Mein kleiner Küchen-Exkurs Polo/Tschelo: Reis, wie ihn die Perser lieben, wird mit einer Kruste aus Reis, Kartoffeln oder Fladenbrot serviert. An Farbe, Dicke und Knusprigkeit dieser Kruste (Tahdiq) wird die Küchenfertigkeit des Kochs ganz wesentlich mitgemessen. Ich habe neben dem Kochbuch verschiedene Kochforen studiert und entschied mich, beim Erstversuch nicht dem Rezept zu folgen, sondern ihn in meinem Billig-Asia-Reiskocher zuzubereiten. Ich hatte einfach etwas Angst, dass der Reis auf meinem Elektroofen (wenn auch Induktion) und meinen schönen Töpfen anbrennen/anbacken würde. Und mein Billigreiskocher musste eh mal wieder aus dem Keller und ist so herrlich beschichtet.

In den Weiten des Netz herrscht allerdings Uneinigkeit über die richtige Methode, die meisten sind der Meinung, dass man Kruste nur in einem persischen Reiskocher fabrizieren könnte, der über eine Temperaturregelung verfügt. Bei meinem gibt es nur die Wahl zwischen „Cook“ und „Warm“. Ich versuchte es also mit Gefühl und Logik und voilá: goldgelb, nach Safran duftend und perfekt die Kruste, auch laut meiner persischen Freundin. Schon lange war ich nicht mehr so stolz auf ein Kochresultat. Hmmm!

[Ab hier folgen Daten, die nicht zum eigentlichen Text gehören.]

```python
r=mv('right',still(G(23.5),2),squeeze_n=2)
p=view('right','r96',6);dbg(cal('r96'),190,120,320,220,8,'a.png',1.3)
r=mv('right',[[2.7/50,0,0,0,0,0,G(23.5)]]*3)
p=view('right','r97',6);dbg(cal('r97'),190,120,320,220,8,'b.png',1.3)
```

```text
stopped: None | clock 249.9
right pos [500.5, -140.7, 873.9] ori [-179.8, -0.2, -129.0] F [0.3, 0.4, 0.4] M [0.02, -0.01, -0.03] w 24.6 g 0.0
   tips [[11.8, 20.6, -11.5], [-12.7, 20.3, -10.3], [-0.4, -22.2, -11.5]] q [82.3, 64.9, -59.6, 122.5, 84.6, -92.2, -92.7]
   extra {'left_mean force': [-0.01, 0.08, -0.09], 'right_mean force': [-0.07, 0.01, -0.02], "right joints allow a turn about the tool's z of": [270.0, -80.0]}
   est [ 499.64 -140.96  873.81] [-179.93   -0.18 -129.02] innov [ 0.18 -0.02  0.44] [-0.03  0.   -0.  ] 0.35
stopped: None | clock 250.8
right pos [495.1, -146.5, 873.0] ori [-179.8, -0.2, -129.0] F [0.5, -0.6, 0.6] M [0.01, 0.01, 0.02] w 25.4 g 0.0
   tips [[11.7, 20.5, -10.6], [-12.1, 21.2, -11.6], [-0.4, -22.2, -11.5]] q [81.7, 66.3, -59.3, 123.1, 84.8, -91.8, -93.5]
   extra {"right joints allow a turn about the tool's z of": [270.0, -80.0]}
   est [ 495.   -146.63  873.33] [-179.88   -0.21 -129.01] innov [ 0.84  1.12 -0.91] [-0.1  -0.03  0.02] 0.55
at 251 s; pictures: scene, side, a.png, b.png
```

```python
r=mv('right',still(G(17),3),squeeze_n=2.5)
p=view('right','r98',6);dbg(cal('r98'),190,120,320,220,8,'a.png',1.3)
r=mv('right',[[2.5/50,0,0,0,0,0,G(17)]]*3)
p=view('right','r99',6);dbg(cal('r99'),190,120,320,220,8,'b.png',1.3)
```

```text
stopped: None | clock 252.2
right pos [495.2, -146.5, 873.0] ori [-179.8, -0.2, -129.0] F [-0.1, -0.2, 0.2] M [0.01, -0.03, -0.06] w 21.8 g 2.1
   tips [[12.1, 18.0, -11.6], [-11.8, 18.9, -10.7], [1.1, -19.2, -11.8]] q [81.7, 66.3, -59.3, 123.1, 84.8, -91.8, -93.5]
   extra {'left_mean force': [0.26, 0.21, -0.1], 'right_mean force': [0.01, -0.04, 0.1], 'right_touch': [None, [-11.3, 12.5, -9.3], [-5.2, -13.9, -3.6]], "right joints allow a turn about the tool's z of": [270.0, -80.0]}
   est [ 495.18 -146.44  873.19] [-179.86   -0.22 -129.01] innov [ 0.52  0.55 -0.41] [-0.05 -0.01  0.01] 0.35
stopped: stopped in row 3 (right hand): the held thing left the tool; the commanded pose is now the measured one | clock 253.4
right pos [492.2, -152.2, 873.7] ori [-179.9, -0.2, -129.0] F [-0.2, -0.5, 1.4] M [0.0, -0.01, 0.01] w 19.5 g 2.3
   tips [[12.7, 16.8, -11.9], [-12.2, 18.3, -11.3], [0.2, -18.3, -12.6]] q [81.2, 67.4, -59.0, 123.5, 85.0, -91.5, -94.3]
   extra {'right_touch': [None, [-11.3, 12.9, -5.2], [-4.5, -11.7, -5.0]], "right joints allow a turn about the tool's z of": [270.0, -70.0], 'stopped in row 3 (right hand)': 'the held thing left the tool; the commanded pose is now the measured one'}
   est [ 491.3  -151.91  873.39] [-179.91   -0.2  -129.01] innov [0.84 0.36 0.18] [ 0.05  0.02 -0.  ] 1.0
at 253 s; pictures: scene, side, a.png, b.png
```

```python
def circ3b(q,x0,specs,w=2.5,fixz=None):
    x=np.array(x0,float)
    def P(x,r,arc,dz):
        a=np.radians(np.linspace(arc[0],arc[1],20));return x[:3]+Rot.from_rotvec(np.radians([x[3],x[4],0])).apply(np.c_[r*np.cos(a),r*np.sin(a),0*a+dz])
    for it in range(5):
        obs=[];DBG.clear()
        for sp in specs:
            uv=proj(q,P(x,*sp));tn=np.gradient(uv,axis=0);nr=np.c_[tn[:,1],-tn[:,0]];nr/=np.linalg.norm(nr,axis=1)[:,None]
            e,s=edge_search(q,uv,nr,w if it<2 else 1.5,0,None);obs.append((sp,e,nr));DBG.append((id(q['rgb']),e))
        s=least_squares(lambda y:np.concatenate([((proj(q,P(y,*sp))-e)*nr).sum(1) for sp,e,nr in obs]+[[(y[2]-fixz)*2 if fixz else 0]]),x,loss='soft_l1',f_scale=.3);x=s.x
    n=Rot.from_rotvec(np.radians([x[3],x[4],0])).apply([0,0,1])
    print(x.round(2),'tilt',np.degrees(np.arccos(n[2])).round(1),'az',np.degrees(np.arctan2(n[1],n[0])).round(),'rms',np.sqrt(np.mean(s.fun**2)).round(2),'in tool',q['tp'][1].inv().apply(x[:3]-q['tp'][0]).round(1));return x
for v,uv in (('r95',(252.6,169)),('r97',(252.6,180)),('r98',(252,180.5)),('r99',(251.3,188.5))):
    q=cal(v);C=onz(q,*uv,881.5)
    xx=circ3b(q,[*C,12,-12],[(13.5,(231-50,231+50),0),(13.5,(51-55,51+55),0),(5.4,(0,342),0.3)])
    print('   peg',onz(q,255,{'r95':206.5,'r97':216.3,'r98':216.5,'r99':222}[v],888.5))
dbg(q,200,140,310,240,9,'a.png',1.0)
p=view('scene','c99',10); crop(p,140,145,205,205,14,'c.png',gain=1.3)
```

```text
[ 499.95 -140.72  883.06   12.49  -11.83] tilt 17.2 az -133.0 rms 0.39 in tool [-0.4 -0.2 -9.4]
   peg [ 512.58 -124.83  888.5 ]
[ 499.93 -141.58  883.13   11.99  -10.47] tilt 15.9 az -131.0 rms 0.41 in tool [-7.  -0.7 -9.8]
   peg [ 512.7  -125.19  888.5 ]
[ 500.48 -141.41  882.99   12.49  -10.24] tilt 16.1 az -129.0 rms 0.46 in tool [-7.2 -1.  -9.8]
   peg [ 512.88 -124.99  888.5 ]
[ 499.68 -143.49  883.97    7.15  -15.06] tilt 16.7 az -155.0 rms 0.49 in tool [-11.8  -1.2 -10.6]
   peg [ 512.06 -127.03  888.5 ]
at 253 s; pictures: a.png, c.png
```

Isabel

ORIGINALREZEPT von Gabi Kopp: Berberitzenreis mit Joghurtkruste und Huhn – Sereschk Polo Ba Morgh

4 Portionen

Für das Fleisch
4 Hühnerschenkel, in 8 Teilen, ohne Haut
400 g Hühnerfilet, in 8 Stücken
1 Zwiebel, feingehackt
2 Knoblauchzehen, gepresst
1 TL Kurkuma
1 TL Advijeh
1 TL Salz
½ TL schwarzer Pfeffer
2 EL Limettensaft
3 EL Sonnenblumenöl

Für den Reis
400 g Basmatireis
2 EL Joghurt (3,­5%)
3 EL Sonnenblumenöl
1 TL gemörserte Safranfäden, in 3 EL Rosenwasser aufgelöst (Anm. d. Red: nach Geschmack auch weniger)
½ EL Zimt

Für die Dekoration
50 g Berberitzen, gewaschen
1 EL Zucker
1 EL Butter
1 EL Pistazienstifte

Zubereitung
1. Reis waschen und 2 Std. in Salzwasser einlegen.

2. Inzwischen 2 EL Öl in einer Pfanne erhitzen, die Zwiebeln knusprig rösten und beiseitestellen.

3. Die Hühnerschenkel in 1 EL Öl anbraten. Zwiebeln, Knoblauch, Gewürze und Limettensaft dazugeben. Bei geringer Hitze zugedeckt 30­-60 Min. im eigenen Saft garen. Wenn nötig, etwas Wasser angießen. Mit Salz und Pfeffer kräftig abschmecken.

4. Während das Fleisch gart, 2 l Wasser mit etwas Salz in einem Topf aufkochen. Den abgegossenen Reis dazugeben und in 8­-10 Min. knapp gar kochen. In ein großes Sieb abgießen, mit wenig kaltem Wasser abschrecken und gut abtropfen lassen.

5. Zwei Kellen gekochten Reis mit Joghurt, Öl und 2 EL Safran-Rosenwasser mischen. Den Boden eines beschichteten Topfs mit der Mischung bedecken. Den restlichen Reis darübergeben. Mit Zimt bestreuen.

6. Den geschlossenen Topf kurz stark erhitzen. Den Deckel gelegentlich anheben und prüfen, ob Dampf aufsteigt, dann 1 EL Öl über den Reis träufeln, ein Tuch zwischen Topf und Deckel legen und alles bei ganz geringer Hitze 30 Min. garen.

7. Berberitzen mit 1 EL Safran-Rosenwasser, Zucker und Butter in einer kleinen Pfanne kurz erhitzen.

8. Vor dem Servieren die Hühnerfiletstücke beidseitig je 1 Min. anbraten, zu den Hühnerschenkeln geben und kurz zugedeckt bei geringer Hitze garen.

9. Den Reis mit der goldbraunen Kruste nach oben auf eine Platte stürzen. Die Berberitzen und Pistazien darüberstreuen und das Fleisch in einer Schale dazu servieren.